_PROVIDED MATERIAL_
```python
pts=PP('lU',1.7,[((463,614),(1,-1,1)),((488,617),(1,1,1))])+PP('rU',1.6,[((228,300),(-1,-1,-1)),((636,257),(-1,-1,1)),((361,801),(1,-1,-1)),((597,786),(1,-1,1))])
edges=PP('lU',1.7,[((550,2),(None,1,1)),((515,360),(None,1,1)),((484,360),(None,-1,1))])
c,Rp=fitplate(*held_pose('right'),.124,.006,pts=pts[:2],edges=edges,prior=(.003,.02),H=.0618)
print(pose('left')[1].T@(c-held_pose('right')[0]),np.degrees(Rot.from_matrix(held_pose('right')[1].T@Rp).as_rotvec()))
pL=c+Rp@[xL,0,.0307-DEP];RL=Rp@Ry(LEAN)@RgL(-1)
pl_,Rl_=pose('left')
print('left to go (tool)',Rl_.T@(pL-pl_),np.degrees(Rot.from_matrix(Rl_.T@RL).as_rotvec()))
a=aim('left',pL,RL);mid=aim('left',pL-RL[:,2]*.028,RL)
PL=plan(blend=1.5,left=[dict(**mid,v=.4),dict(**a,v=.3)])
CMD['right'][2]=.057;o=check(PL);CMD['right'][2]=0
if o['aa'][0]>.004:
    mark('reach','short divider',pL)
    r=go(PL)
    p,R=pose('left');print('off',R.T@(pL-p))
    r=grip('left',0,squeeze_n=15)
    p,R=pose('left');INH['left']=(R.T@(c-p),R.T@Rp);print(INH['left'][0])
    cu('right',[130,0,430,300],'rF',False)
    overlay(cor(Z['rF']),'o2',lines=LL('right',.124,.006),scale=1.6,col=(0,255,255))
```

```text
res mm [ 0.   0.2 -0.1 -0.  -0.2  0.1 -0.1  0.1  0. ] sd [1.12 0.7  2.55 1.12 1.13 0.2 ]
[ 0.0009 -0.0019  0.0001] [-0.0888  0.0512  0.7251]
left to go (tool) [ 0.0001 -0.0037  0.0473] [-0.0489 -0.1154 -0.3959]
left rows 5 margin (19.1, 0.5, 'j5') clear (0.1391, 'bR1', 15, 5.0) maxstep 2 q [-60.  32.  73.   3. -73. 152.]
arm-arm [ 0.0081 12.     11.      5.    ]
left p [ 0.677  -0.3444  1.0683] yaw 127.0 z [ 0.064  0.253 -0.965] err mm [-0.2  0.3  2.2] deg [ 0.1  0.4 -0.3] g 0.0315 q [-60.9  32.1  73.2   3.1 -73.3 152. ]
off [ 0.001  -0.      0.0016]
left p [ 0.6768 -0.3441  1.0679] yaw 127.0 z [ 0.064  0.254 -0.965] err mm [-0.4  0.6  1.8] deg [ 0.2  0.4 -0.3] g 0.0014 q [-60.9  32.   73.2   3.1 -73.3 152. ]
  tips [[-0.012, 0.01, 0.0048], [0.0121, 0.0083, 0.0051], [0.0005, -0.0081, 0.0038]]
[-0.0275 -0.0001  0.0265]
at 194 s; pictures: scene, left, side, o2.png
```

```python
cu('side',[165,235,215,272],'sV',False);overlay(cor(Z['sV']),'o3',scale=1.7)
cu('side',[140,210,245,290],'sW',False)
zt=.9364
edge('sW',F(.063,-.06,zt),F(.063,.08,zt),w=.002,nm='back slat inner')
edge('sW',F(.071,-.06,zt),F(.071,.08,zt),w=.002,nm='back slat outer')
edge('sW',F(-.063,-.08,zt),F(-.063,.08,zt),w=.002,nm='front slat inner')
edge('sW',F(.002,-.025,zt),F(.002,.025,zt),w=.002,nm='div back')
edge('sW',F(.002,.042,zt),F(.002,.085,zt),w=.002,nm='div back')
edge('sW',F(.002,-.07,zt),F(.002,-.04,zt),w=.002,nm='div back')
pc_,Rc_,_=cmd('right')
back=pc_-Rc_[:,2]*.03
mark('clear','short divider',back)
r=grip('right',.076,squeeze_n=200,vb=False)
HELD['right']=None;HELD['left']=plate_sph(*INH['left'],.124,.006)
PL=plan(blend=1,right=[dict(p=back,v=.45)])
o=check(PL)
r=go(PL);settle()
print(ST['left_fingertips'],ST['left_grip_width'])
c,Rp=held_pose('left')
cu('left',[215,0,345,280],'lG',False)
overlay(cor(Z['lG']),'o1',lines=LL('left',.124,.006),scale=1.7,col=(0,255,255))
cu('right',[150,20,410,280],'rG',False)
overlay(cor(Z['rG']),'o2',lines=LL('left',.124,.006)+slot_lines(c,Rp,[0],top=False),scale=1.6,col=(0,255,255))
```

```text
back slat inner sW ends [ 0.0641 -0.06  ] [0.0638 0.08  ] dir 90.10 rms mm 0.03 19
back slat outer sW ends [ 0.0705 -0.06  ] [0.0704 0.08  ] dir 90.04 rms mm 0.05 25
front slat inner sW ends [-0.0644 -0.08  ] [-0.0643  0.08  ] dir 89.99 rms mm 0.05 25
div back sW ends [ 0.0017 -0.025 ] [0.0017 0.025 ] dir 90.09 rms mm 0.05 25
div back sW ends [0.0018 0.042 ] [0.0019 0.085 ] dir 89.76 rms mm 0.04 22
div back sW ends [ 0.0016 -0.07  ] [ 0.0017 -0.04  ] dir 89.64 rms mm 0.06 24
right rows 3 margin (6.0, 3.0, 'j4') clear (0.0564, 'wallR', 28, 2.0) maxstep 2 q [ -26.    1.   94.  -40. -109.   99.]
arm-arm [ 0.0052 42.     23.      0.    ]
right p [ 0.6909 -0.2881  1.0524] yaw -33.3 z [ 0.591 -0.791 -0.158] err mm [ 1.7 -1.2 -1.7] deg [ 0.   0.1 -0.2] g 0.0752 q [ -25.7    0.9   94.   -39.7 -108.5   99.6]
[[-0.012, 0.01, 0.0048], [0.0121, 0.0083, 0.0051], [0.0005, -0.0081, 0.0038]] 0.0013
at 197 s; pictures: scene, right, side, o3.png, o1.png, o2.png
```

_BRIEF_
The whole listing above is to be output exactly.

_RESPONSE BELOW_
```python
pts=PP('lU',1.7,[((463,614),(1,-1,1)),((488,617),(1,1,1))])+PP('rU',1.6,[((228,300),(-1,-1,-1)),((636,257),(-1,-1,1)),((361,801),(1,-1,-1)),((597,786),(1,-1,1))])
edges=PP('lU',1.7,[((550,2),(None,1,1)),((515,360),(None,1,1)),((484,360),(None,-1,1))])
c,Rp=fitplate(*held_pose('right'),.124,.006,pts=pts[:2],edges=edges,prior=(.003,.02),H=.0618)
print(pose('left')[1].T@(c-held_pose('right')[0]),np.degrees(Rot.from_matrix(held_pose('right')[1].T@Rp).as_rotvec()))
pL=c+Rp@[xL,0,.0307-DEP];RL=Rp@Ry(LEAN)@RgL(-1)
pl_,Rl_=pose('left')
print('left to go (tool)',Rl_.T@(pL-pl_),np.degrees(Rot.from_matrix(Rl_.T@RL).as_rotvec()))
a=aim('left',pL,RL);mid=aim('left',pL-RL[:,2]*.028,RL)
PL=plan(blend=1.5,left=[dict(**mid,v=.4),dict(**a,v=.3)])
CMD['right'][2]=.057;o=check(PL);CMD['right'][2]=0
if o['aa'][0]>.004:
    mark('reach','short divider',pL)
    r=go(PL)
    p,R=pose('left');print('off',R.T@(pL-p))
    r=grip('left',0,squeeze_n=15)
    p,R=pose('left');INH['left']=(R.T@(c-p),R.T@Rp);print(INH['left'][0])
    cu('right',[130,0,430,300],'rF',False)
    overlay(cor(Z['rF']),'o2',lines=LL('right',.124,.006),scale=1.6,col=(0,255,255))
```

```text
res mm [ 0.   0.2 -0.1 -0.  -0.2  0.1 -0.1  0.1  0. ] sd [1.12 0.7  2.55 1.12 1.13 0.2 ]
[ 0.0009 -0.0019  0.0001] [-0.0888  0.0512  0.7251]
left to go (tool) [ 0.0001 -0.0037  0.0473] [-0.0489 -0.1154 -0.3959]
left rows 5 margin (19.1, 0.5, 'j5') clear (0.1391, 'bR1', 15, 5.0) maxstep 2 q [-60.  32.  73.   3. -73. 152.]
arm-arm [ 0.0081 12.     11.      5.    ]
left p [ 0.677  -0.3444  1.0683] yaw 127.0 z [ 0.064  0.253 -0.965] err mm [-0.2  0.3  2.2] deg [ 0.1  0.4 -0.3] g 0.0315 q [-60.9  32.1  73.2   3.1 -73.3 152. ]
off [ 0.001  -0.      0.0016]
left p [ 0.6768 -0.3441  1.0679] yaw 127.0 z [ 0.064  0.254 -0.965] err mm [-0.4  0.6  1.8] deg [ 0.2  0.4 -0.3] g 0.0014 q [-60.9  32.   73.2   3.1 -73.3 152. ]
  tips [[-0.012, 0.01, 0.0048], [0.0121, 0.0083, 0.0051], [0.0005, -0.0081, 0.0038]]
[-0.0275 -0.0001  0.0265]
at 194 s; pictures: scene, left, side, o2.png
```

```python
cu('side',[165,235,215,272],'sV',False);overlay(cor(Z['sV']),'o3',scale=1.7)
cu('side',[140,210,245,290],'sW',False)
zt=.9364
edge('sW',F(.063,-.06,zt),F(.063,.08,zt),w=.002,nm='back slat inner')
edge('sW',F(.071,-.06,zt),F(.071,.08,zt),w=.002,nm='back slat outer')
edge('sW',F(-.063,-.08,zt),F(-.063,.08,zt),w=.002,nm='front slat inner')
edge('sW',F(.002,-.025,zt),F(.002,.025,zt),w=.002,nm='div back')
edge('sW',F(.002,.042,zt),F(.002,.085,zt),w=.002,nm='div back')
edge('sW',F(.002,-.07,zt),F(.002,-.04,zt),w=.002,nm='div back')
pc_,Rc_,_=cmd('right')
back=pc_-Rc_[:,2]*.03
mark('clear','short divider',back)
r=grip('right',.076,squeeze_n=200,vb=False)
HELD['right']=None;HELD['left']=plate_sph(*INH['left'],.124,.006)
PL=plan(blend=1,right=[dict(p=back,v=.45)])
o=check(PL)
r=go(PL);settle()
print(ST['left_fingertips'],ST['left_grip_width'])
c,Rp=held_pose('left')
cu('left',[215,0,345,280],'lG',False)
overlay(cor(Z['lG']),'o1',lines=LL('left',.124,.006),scale=1.7,col=(0,255,255))
cu('right',[150,20,410,280],'rG',False)
overlay(cor(Z['rG']),'o2',lines=LL('left',.124,.006)+slot_lines(c,Rp,[0],top=False),scale=1.6,col=(0,255,255))
```

```text
back slat inner sW ends [ 0.0641 -0.06  ] [0.0638 0.08  ] dir 90.10 rms mm 0.03 19
back slat outer sW ends [ 0.0705 -0.06  ] [0.0704 0.08  ] dir 90.04 rms mm 0.05 25
front slat inner sW ends [-0.0644 -0.08  ] [-0.0643  0.08  ] dir 89.99 rms mm 0.05 25
div back sW ends [ 0.0017 -0.025 ] [0.0017 0.025 ] dir 90.09 rms mm 0.05 25
div back sW ends [0.0018 0.042 ] [0.0019 0.085 ] dir 89.76 rms mm 0.04 22
div back sW ends [ 0.0016 -0.07  ] [ 0.0017 -0.04  ] dir 89.64 rms mm 0.06 24
right rows 3 margin (6.0, 3.0, 'j4') clear (0.0564, 'wallR', 28, 2.0) maxstep 2 q [ -26.    1.   94.  -40. -109.   99.]
arm-arm [ 0.0052 42.     23.      0.    ]
right p [ 0.6909 -0.2881  1.0524] yaw -33.3 z [ 0.591 -0.791 -0.158] err mm [ 1.7 -1.2 -1.7] deg [ 0.   0.1 -0.2] g 0.0752 q [ -25.7    0.9   94.   -39.7 -108.5   99.6]
[[-0.012, 0.01, 0.0048], [0.0121, 0.0083, 0.0051], [0.0005, -0.0081, 0.0038]] 0.0013
at 197 s; pictures: scene, right, side, o3.png, o1.png, o2.png
```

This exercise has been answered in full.